Après leur offensive sans précédent du 25 avril, au cours de laquelle ils avaient attaqué simultanément plusieurs villes maliennes, dont la capitale, Bamako, et s’étaient emparés de Kidal, dans le nord du Mali, les assaillants avaient prévenu qu’ils ne s’arrêteraient pas là. Deux mois et demi plus tard, samedi 4 juillet, les djihadistes du Groupe de soutien de l’islam et des musulmans (GSIM), la branche sahélienne d’Al-Qaida, et les indépendantistes à majorité touareg du Front de libération de l’Azawad (FLA) ont, en effet, repris leurs attaques.

Dès l’aube, des assauts simultanés ont visé Anéfis et Aguelhok, les deux dernières bases de l’armée malienne et de ses alliés russes de l’Africa Corps dans la région de Kidal, le camp militaire de Gao, la plus grande ville du septentrion malien, ainsi que les environs de Konna et de Sévaré, dans le centre du pays. Quelques heures plus tôt, dans la nuit de vendredi à samedi, la prison de Kéniéroba, à plus de 70 kilomètres au sud de Bamako, avait également été attaquée.
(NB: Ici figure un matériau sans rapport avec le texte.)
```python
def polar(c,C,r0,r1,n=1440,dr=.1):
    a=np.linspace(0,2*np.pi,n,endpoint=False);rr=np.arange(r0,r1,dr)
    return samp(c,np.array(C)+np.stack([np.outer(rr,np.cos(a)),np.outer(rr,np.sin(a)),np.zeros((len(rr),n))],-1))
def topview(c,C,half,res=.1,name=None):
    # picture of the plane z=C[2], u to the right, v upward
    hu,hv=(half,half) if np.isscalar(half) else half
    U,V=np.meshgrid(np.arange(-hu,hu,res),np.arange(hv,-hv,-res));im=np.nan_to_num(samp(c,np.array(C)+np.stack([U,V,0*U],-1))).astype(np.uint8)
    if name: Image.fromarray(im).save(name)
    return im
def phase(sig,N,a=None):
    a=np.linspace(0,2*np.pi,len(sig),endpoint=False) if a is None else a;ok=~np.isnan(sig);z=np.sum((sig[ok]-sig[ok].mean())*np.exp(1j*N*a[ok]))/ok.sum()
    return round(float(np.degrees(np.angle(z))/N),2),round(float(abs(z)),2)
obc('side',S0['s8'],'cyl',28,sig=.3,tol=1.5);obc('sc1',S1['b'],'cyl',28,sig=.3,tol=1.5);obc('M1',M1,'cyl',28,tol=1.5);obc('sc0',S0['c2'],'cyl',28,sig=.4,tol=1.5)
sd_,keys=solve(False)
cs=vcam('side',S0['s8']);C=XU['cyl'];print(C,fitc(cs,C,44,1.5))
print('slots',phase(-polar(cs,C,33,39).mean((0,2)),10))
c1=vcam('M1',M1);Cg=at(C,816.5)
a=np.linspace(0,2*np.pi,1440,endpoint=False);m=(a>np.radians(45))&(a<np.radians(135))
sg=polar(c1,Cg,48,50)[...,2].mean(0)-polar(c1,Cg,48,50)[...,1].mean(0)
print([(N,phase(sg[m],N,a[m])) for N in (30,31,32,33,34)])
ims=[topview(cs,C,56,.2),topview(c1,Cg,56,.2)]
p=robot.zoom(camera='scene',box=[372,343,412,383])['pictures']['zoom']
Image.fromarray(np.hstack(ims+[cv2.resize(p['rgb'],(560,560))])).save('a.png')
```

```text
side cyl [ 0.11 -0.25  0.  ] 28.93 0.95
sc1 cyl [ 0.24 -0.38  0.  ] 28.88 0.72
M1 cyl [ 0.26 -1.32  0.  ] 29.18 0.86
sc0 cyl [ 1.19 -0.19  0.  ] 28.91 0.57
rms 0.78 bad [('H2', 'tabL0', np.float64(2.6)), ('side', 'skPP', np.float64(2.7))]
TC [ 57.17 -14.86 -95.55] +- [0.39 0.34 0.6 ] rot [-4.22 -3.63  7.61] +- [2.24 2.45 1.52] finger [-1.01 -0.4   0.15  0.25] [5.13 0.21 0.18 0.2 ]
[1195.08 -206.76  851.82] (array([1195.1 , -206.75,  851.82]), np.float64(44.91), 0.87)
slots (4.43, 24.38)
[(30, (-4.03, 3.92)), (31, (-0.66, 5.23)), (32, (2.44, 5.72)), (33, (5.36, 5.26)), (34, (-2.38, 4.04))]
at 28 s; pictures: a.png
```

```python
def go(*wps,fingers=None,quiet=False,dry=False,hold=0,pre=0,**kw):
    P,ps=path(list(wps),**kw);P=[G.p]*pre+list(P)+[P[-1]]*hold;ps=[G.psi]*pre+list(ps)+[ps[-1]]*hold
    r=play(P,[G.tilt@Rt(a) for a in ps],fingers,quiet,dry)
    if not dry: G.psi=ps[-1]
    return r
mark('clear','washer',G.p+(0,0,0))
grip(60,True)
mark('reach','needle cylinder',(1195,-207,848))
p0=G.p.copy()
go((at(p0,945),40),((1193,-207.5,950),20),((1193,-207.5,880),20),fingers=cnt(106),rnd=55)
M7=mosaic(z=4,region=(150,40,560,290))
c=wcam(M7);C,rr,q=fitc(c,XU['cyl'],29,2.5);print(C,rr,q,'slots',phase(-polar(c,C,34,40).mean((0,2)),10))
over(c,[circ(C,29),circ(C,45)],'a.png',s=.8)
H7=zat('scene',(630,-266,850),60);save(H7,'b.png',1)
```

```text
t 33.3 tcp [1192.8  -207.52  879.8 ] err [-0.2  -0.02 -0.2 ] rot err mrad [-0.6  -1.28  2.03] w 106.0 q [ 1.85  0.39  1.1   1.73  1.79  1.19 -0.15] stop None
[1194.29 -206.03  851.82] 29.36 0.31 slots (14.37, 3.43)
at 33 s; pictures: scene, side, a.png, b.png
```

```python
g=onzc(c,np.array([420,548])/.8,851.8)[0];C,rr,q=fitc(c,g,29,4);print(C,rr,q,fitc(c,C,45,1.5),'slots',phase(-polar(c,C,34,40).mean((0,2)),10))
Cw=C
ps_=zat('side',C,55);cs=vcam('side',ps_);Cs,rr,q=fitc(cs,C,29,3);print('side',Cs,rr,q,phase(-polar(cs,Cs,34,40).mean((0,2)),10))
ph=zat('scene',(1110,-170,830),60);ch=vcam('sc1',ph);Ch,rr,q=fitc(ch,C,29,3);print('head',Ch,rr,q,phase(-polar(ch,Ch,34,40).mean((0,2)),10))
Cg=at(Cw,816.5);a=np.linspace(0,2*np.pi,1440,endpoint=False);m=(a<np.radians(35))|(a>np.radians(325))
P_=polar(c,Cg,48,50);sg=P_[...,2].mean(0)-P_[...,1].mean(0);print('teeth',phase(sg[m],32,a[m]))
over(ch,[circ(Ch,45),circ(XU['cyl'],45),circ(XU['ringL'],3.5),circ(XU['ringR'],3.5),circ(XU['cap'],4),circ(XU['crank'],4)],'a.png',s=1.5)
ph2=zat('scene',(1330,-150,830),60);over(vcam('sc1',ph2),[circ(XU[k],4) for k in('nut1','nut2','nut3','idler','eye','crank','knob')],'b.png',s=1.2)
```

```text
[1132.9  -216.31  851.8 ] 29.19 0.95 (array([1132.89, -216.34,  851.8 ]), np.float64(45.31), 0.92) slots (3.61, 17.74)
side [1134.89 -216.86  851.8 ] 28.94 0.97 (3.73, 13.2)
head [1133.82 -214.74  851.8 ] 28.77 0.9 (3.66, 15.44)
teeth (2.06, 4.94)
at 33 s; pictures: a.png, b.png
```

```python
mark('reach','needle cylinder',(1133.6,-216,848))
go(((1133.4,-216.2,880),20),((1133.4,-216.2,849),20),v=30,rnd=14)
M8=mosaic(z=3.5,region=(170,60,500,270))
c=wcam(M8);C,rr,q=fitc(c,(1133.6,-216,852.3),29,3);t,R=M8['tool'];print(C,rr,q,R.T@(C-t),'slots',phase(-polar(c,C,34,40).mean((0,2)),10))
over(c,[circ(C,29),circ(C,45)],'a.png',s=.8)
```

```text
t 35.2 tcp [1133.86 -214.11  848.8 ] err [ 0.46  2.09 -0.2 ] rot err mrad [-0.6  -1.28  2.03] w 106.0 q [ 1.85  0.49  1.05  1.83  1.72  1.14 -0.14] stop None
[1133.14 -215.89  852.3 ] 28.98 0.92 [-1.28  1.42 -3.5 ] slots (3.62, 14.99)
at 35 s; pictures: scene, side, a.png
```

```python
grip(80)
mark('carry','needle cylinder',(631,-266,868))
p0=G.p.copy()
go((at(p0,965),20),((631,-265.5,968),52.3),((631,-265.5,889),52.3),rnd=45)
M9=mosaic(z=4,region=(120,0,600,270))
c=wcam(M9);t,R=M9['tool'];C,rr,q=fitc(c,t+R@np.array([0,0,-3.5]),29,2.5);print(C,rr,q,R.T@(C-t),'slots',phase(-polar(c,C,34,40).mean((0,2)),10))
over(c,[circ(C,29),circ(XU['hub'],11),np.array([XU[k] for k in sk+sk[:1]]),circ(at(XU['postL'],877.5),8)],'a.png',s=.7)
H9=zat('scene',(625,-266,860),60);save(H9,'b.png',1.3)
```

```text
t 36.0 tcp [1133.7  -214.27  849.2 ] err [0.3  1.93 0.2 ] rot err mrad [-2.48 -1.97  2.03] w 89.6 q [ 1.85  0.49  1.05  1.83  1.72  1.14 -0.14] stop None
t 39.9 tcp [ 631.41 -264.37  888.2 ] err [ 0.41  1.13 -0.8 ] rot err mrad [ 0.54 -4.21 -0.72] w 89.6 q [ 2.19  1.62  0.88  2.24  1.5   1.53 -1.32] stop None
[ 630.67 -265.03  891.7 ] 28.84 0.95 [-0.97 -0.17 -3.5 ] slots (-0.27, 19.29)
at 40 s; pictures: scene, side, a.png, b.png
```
Plusieurs centaines d’éléments des forces armées maliennes et de l’Africa Corps s’étaient repliés à Anéfis depuis leurs défaites à Kidal et à Tessalit. « Nos troupes contrôlent la ville, mais des militaires maliens et russes sont toujours retranchés dans leur camp », affirmait au Monde, dans l’après-midi, Mohamed Elmaouloud Ramadane, le porte-parole du FLA, ajoutant que de « nombreux » soldats maliens avaient été faits prisonniers. Sur les réseaux sociaux circulaient plusieurs vidéos de combattants rebelles circulant dans la ville à bord de pick-up et de blindés récupérés à leurs ennemis dans de précédents combats.

« Faire diversion »

Bien qu’elle soit de moindre ampleur que l’offensive menée conjointement par le FLA et le GSIM, à la fin du mois d’avril, cette nouvelle vague d’attaques accentue encore la pression qui pèse sur le général Assimi Goïta et sur ses partenaires russes. La perte d’Anéfis, en particulier, serait un nouveau coup dur pour la junte de Bamako. Nœud stratégique permettant aux rebelles du FLA de sanctuariser la région de Kidal, dont la plupart de ses chefs sont originaires, cette ville est aussi un verrou sur la route descendant vers Gao et Tombouctou, les deux plus importantes agglomérations du nord du Mali, clairement désignées comme de prochaines cibles par les combattants indépendantistes. « Si la prise d’Anéfis se confirme, Gao [située à 240 kilomètres au sud] sera en danger », estime un bon connaisseur de la zone proche des rebelles.

D’après un membre du FLA, l’attaque menée contre le camp militaire de Gao par le GSIM visait à « faire diversion » et à empêcher tout renfort vers Anéfis. C’est également le groupe djihadiste qui a attaqué Konna, une base de l’armée près de Sévaré, et la prison de Kéniéroba, où sont emprisonnés certains de ses combattants. D’une capacité de 2 500 places, ce centre pénitentiaire, ouvert en 2019 pour désengorger la maison d’arrêt centrale de Bamako, est le plus grand du pays. Samedi, la situation y était encore incertaine, mais certaines sources maliennes évoquaient des libérations de prisonniers.

Dans un communiqué, l’armée malienne a affirmé que les différentes « attaques [avaient] été vigoureusement repoussées » et que « la situation [était] totalement sous contrôle ». Selon son bilan provisoire, 26 « terroristes » ainsi que certains de leurs véhicules ont été « neutralisés » et un soldat malien a été tué. « Nous savions qu’ils préparaient une nouvelle offensive. En conséquence, cette fois, il n’y a pas eu le même effet de surprise qu’à la fin d’avril. Il faut maintenant se préparer à la suite, car il y en aura forcément une », confie un officier malien.

De son côté, Africa Corps a fait savoir que ses « unités (…), en coordination avec l’armée malienne, [menaient] avec succès des opérations de combat pour repousser l’assaut contre ces villes paisibles ». Sur ses réseaux sociaux, le contingent militaire russe a, par ailleurs, diffusé des photos de « terroristes tués » dans les combats de samedi.